Das Spiel endete 0:0. Die Blauen waren damit ganz zufrieden. Die Fans der Wolves wurden nun zum Ende hin des Spiels deutlich herausfordernder und schmissen diverse Gegenstände bis hin zu mit gelber und dreckiger Flüssigkeit gefüllten Plastikflaschen in Richtung des Rivalen. Irgendwann beruhigte sich die Lage aber wieder. Auf dem Weg zurück zum Stadion wurden die Brummies diesmal mit einem Polizeiaufgebot begleitet, waren jetzt doch diverse Rennereien und kleine Scharmützel zu beobachten. Nachdem wir Chris wiedergetroffen hatten, waren wir im Nu wieder im Zug. Irgendwie ist es ja doch fast überall in England so, dass die Besucher zum und vom Stadion regelrecht hetzen, als wäre man besonders ungern dort. Daran werde ich mich nie gewöhnen! Eigentlich in Aussicht auf ein gutes Essen in der Innenstadt von Birmingham landeten wir mit Chris und einem zwischenzeitlich dazugekommenen weiteren St. Pauli Fan aus Birmingham im Stadtbekannten Wellington Pub und kompensierten den Hunger landestypisch „auf die Schnelle“ mit ein paar Gläsern Flüssignahrung. Am nächsten Tag wartete dann Aston Villa auf uns. Dazu dann im zweiten Teil mehr.
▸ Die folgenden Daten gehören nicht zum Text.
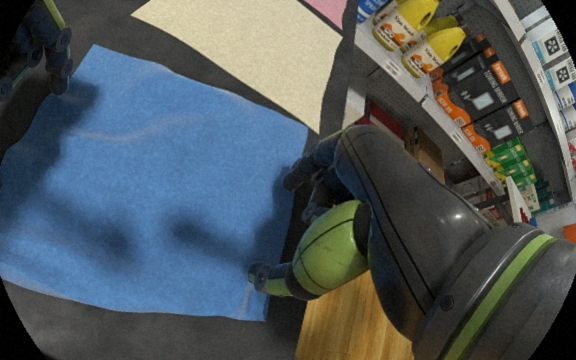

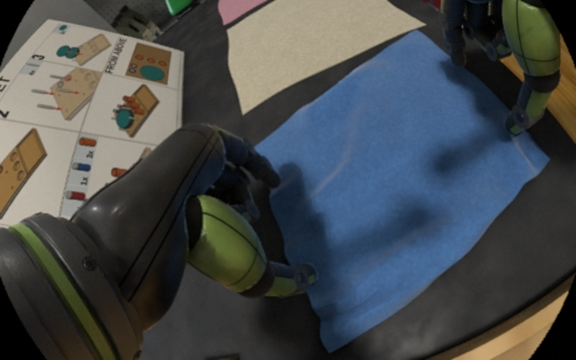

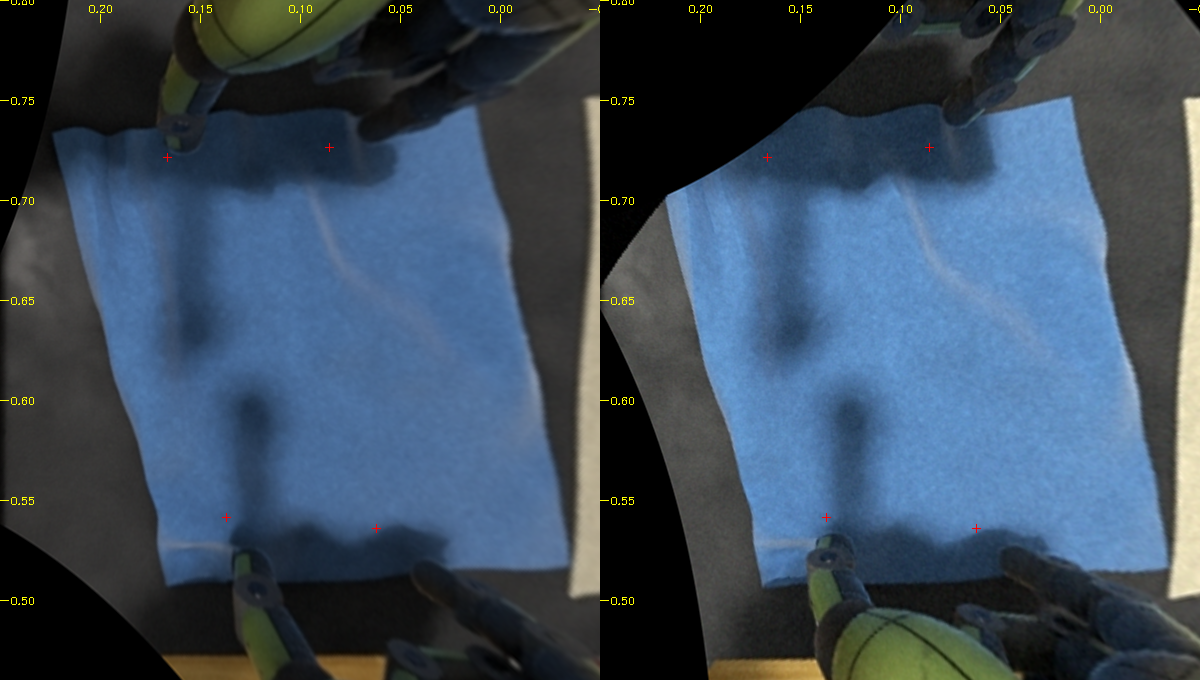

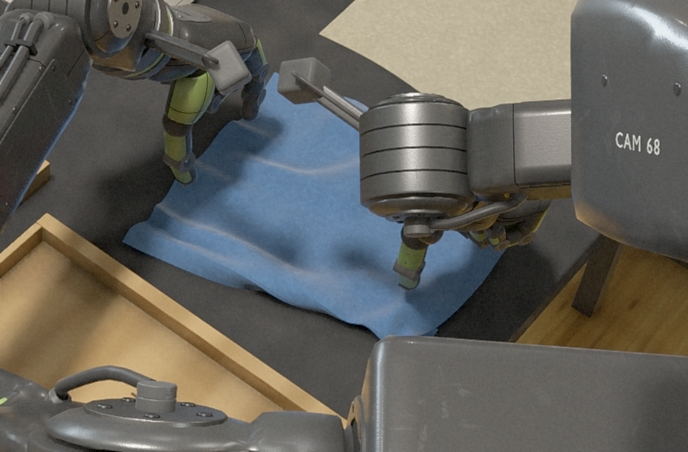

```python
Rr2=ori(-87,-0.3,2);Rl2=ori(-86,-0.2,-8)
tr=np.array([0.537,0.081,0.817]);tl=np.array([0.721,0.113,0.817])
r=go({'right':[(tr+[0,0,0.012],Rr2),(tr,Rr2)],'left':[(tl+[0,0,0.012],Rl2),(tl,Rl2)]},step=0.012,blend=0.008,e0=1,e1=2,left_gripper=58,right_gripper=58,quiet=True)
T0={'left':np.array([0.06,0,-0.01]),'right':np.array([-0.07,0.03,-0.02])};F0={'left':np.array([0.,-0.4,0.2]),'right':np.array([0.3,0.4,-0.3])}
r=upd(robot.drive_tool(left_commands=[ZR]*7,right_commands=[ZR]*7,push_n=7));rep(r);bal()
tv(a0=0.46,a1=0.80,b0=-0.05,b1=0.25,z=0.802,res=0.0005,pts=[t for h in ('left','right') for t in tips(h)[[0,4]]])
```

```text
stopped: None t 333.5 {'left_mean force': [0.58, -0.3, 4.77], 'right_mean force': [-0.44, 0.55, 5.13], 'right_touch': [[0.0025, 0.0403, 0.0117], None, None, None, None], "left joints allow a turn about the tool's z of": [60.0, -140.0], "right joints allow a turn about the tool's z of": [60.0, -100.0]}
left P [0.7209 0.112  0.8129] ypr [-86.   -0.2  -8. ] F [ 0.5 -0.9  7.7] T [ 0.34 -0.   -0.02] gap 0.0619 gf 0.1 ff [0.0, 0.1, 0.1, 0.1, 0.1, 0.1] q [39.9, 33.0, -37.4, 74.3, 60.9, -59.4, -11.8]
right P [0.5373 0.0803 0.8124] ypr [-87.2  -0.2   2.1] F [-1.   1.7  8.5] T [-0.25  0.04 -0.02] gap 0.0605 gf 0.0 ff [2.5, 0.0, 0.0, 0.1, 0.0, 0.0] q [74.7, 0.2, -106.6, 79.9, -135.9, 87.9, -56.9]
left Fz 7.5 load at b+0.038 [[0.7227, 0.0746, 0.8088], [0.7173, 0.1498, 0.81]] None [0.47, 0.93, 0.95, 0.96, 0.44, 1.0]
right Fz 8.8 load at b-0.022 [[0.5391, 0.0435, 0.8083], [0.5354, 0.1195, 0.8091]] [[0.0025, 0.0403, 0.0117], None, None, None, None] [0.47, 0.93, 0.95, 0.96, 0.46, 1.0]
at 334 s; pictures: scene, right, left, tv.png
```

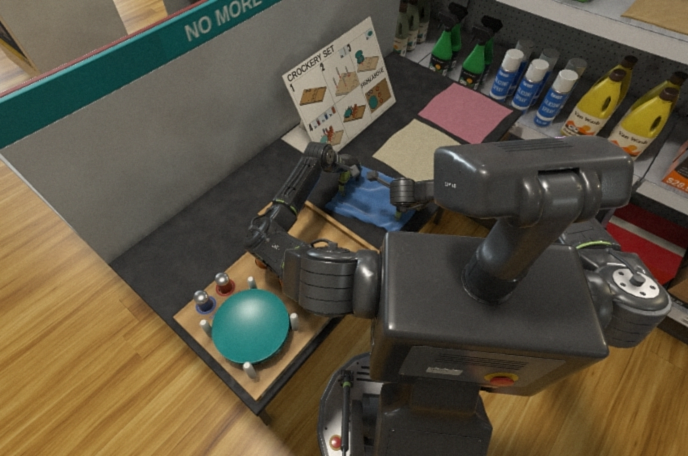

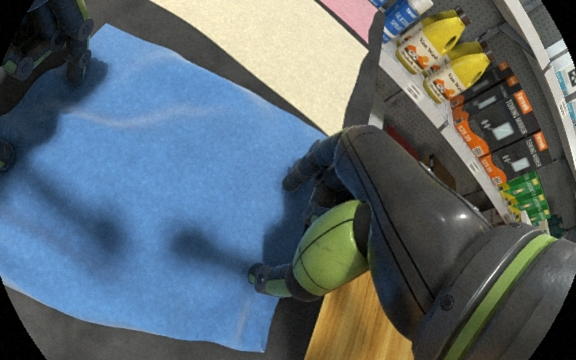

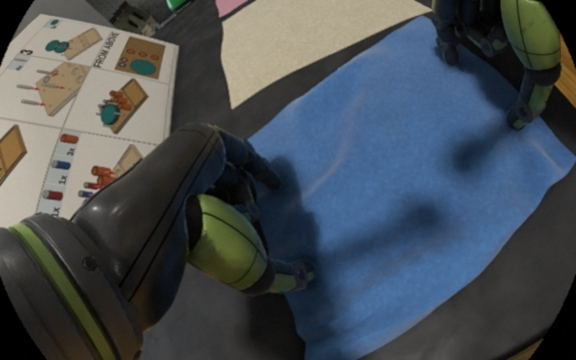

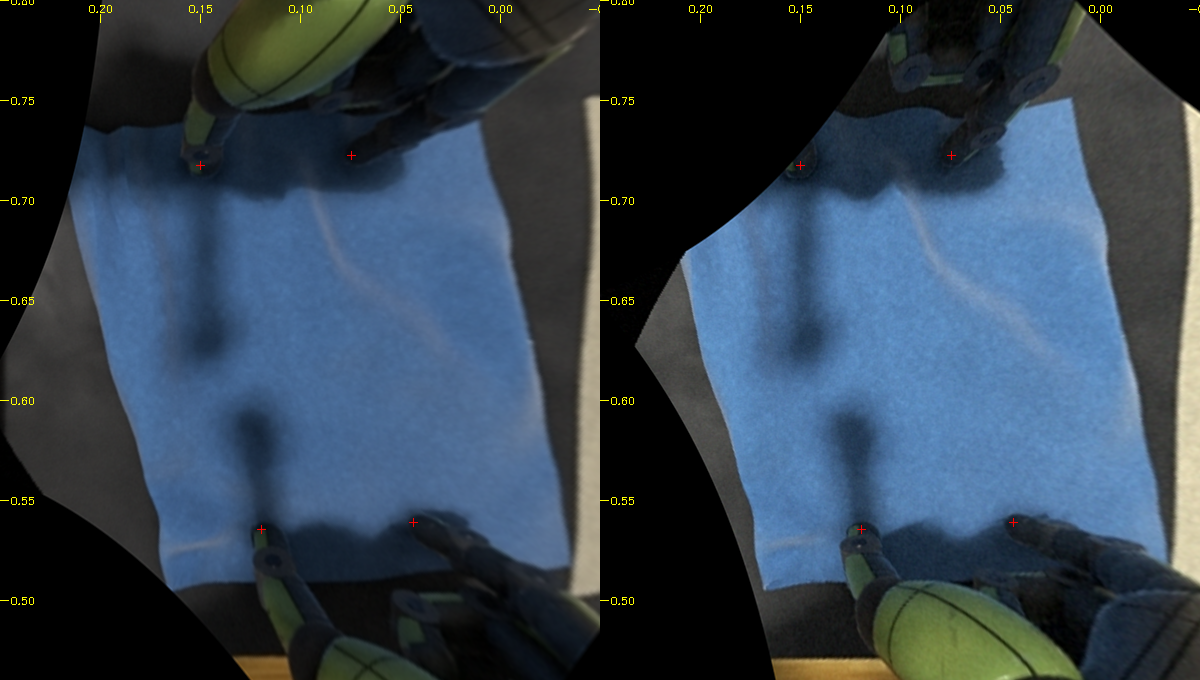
Birmingham City- Tottenham Hotspur 1:1, 04. Dezember 2010, 25.700 Zuschauer
Das St. Andrews, Heimstätte von Birmingham City seit dem Jahre 1905 mit derzeit 30.000 Plätzen, besuchte ich beim Spiel gegen Tottenham Hotspur im Jahr 2010. Den Namen verdankt das Stadion der benachbarten Kirchengemeinde St. Andrews, dessen Kirchturm hinter der alten, erhaltenen Haupttribüne, hervorsticht. Auf dem Weg zum Stadion sind ein paar Höhemeter zu überwinden. Es sei denn man fährt mit dem Bus dorthin. Direkt am Bahnhof Bordesley, den man aus der Stadt von der Station Snow Hill erreicht, führte der Weg an einem Heimpub vorbei in und vor dem sich die für Gästefans eher unfreundlichen Genossen aufhalten. Deswegen genehmigen sich die Gästefans meist in der Innenstadt von Birmingham bereits ihr Pre-Match Bier und verhalten sich am Stadion weitestgehend unauffällig. Schließlich trieb früher eine bekannte Schlagkräftige Truppe namens „Zoulus“ dort ihr Unwesen.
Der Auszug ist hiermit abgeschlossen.